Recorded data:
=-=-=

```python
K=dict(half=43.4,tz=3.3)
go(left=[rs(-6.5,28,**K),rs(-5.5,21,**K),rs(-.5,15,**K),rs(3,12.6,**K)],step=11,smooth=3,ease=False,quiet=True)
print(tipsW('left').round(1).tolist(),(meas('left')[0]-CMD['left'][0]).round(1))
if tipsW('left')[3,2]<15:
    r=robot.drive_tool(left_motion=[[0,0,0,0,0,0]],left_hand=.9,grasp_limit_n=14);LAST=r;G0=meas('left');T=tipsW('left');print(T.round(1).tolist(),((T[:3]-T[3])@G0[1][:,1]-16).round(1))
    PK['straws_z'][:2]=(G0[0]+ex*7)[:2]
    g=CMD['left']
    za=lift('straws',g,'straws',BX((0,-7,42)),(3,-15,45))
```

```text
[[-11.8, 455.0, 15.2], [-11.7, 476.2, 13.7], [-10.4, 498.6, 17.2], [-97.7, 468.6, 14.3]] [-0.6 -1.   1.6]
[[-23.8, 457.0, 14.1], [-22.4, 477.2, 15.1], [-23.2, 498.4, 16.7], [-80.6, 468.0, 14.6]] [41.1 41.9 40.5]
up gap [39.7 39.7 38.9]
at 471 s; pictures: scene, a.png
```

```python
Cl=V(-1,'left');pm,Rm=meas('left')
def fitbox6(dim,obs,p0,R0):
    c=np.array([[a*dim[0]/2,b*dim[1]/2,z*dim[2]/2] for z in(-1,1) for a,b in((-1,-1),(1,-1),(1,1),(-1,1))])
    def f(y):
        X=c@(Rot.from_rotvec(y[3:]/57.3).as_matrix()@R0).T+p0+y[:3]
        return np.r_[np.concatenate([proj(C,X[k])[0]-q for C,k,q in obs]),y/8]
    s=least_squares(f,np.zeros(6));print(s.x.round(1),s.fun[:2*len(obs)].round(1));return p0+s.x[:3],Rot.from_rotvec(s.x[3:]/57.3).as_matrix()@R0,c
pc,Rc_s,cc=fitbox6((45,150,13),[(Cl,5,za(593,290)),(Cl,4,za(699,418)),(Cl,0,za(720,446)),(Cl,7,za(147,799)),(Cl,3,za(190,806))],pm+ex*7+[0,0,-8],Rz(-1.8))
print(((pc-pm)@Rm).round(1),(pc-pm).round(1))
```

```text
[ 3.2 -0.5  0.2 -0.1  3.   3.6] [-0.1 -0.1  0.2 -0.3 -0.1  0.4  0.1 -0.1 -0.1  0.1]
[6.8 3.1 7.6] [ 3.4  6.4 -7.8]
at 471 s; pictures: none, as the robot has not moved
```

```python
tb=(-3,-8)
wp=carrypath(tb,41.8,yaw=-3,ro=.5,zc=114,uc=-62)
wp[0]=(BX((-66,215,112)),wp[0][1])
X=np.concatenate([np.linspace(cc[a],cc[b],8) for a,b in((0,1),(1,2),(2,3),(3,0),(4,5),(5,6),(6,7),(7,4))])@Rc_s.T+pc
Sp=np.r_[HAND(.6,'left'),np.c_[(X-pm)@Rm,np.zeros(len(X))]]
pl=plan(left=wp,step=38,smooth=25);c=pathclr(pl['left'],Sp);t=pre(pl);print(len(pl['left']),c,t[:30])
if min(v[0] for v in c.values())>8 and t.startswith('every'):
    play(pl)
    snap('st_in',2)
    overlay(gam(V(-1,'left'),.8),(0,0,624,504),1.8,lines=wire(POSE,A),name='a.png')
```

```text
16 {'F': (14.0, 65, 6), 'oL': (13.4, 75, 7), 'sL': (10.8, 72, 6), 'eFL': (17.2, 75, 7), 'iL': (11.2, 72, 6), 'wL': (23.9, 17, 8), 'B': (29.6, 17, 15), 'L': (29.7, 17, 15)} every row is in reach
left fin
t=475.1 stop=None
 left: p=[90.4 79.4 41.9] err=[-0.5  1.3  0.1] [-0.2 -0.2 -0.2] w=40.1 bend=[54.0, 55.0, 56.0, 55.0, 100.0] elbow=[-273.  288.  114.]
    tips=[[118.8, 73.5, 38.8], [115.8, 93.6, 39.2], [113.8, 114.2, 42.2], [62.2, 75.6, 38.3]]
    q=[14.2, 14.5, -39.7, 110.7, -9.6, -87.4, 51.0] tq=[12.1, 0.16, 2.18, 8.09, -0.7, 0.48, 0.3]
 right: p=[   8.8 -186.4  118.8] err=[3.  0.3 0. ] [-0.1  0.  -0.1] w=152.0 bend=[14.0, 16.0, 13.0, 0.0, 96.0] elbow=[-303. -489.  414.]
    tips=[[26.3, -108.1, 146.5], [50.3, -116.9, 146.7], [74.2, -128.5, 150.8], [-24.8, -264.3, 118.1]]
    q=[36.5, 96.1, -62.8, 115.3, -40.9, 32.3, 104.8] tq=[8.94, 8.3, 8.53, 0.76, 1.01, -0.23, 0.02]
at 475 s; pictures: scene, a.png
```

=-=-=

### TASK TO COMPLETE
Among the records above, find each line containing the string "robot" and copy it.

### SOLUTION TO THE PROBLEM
    r=robot.drive_tool(left_motion=[[0,0,0,0,0,0]],left_hand=.9,grasp_limit_n=14);LAST=r;G0=meas('left');T=tipsW('left');print(T.round(1).tolist(),((T[:3]-T[3])@G0[1][:,1]-16).round(1))
at 471 s; pictures: none, as the robot has not moved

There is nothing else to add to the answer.